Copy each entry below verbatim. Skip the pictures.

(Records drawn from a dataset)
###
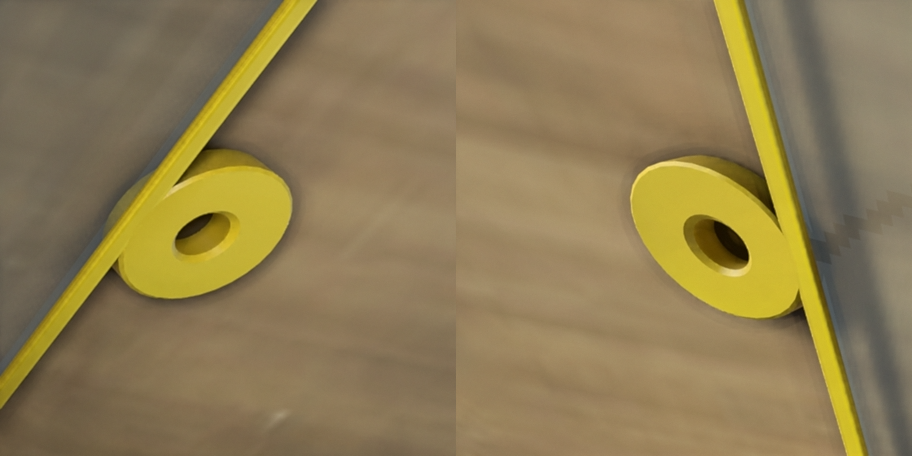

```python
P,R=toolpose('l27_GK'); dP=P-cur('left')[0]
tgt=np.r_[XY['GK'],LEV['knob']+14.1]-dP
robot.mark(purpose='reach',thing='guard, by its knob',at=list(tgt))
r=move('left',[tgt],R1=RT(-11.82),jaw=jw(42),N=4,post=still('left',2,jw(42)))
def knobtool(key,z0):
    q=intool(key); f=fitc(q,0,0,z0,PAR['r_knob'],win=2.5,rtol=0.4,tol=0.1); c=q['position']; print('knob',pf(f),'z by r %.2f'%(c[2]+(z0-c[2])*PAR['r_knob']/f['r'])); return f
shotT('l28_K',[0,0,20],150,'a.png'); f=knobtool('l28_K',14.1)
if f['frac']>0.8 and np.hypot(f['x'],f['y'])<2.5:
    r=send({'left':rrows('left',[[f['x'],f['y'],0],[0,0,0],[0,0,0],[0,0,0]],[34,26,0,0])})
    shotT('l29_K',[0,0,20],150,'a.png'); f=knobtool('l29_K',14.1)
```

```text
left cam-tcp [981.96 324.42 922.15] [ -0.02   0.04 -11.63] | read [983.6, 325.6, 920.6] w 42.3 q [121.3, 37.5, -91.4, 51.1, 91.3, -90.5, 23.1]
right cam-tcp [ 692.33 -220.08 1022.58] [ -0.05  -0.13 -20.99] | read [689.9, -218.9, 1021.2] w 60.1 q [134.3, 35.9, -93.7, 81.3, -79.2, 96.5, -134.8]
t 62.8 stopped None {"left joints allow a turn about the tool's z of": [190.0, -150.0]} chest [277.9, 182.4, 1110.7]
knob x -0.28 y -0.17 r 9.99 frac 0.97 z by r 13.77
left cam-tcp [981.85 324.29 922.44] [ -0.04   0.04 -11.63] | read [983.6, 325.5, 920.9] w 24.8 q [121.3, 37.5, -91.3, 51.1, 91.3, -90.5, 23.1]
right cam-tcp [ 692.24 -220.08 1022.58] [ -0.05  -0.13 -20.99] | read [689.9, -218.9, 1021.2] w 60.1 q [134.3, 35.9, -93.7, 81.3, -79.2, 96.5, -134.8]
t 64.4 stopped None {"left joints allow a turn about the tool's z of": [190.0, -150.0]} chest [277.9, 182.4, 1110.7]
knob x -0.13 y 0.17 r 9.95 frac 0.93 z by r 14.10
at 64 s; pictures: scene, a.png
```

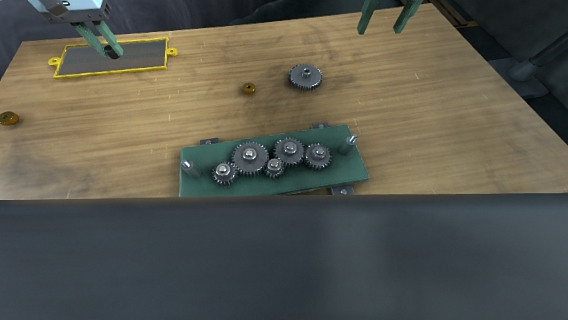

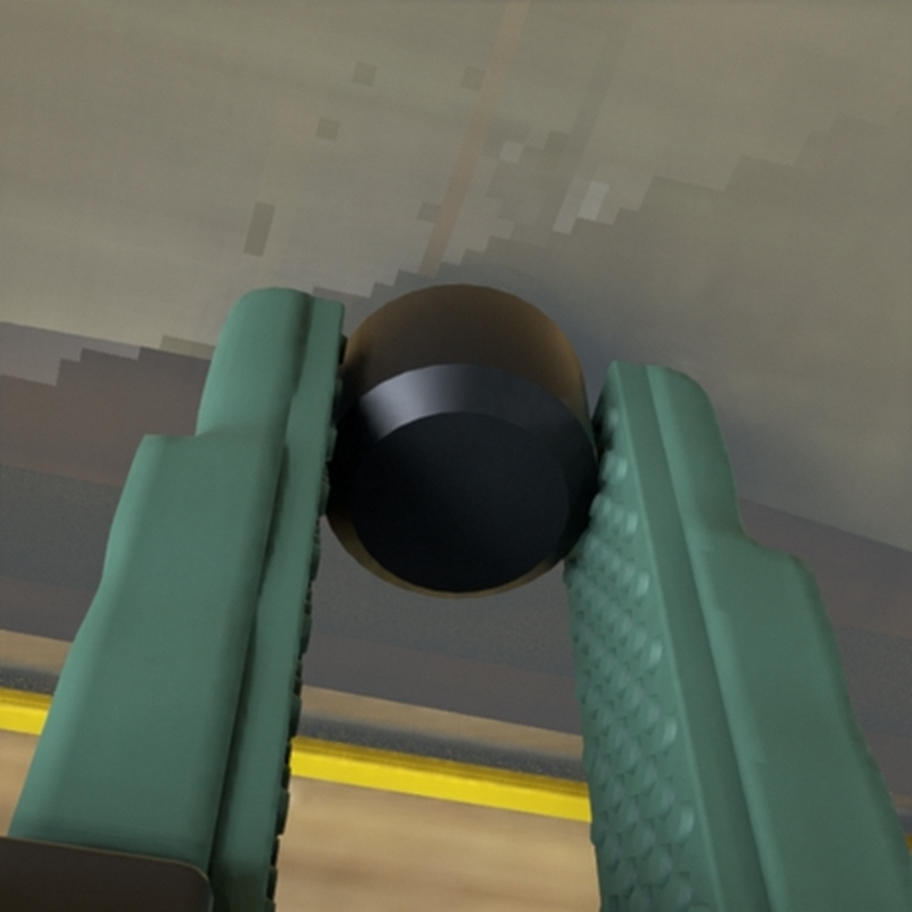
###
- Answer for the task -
```python
P,R=toolpose('l27_GK'); dP=P-cur('left')[0]
tgt=np.r_[XY['GK'],LEV['knob']+14.1]-dP
robot.mark(purpose='reach',thing='guard, by its knob',at=list(tgt))
r=move('left',[tgt],R1=RT(-11.82),jaw=jw(42),N=4,post=still('left',2,jw(42)))
def knobtool(key,z0):
    q=intool(key); f=fitc(q,0,0,z0,PAR['r_knob'],win=2.5,rtol=0.4,tol=0.1); c=q['position']; print('knob',pf(f),'z by r %.2f'%(c[2]+(z0-c[2])*PAR['r_knob']/f['r'])); return f
shotT('l28_K',[0,0,20],150,'a.png'); f=knobtool('l28_K',14.1)
if f['frac']>0.8 and np.hypot(f['x'],f['y'])<2.5:
    r=send({'left':rrows('left',[[f['x'],f['y'],0],[0,0,0],[0,0,0],[0,0,0]],[34,26,0,0])})
    shotT('l29_K',[0,0,20],150,'a.png'); f=knobtool('l29_K',14.1)
```

```text
left cam-tcp [981.96 324.42 922.15] [ -0.02   0.04 -11.63] | read [983.6, 325.6, 920.6] w 42.3 q [121.3, 37.5, -91.4, 51.1, 91.3, -90.5, 23.1]
right cam-tcp [ 692.33 -220.08 1022.58] [ -0.05  -0.13 -20.99] | read [689.9, -218.9, 1021.2] w 60.1 q [134.3, 35.9, -93.7, 81.3, -79.2, 96.5, -134.8]
t 62.8 stopped None {"left joints allow a turn about the tool's z of": [190.0, -150.0]} chest [277.9, 182.4, 1110.7]
knob x -0.28 y -0.17 r 9.99 frac 0.97 z by r 13.77
left cam-tcp [981.85 324.29 922.44] [ -0.04   0.04 -11.63] | read [983.6, 325.5, 920.9] w 24.8 q [121.3, 37.5, -91.3, 51.1, 91.3, -90.5, 23.1]
right cam-tcp [ 692.24 -220.08 1022.58] [ -0.05  -0.13 -20.99] | read [689.9, -218.9, 1021.2] w 60.1 q [134.3, 35.9, -93.7, 81.3, -79.2, 96.5, -134.8]
t 64.4 stopped None {"left joints allow a turn about the tool's z of": [190.0, -150.0]} chest [277.9, 182.4, 1110.7]
knob x -0.13 y 0.17 r 9.95 frac 0.93 z by r 14.10
at 64 s; pictures: scene, a.png
```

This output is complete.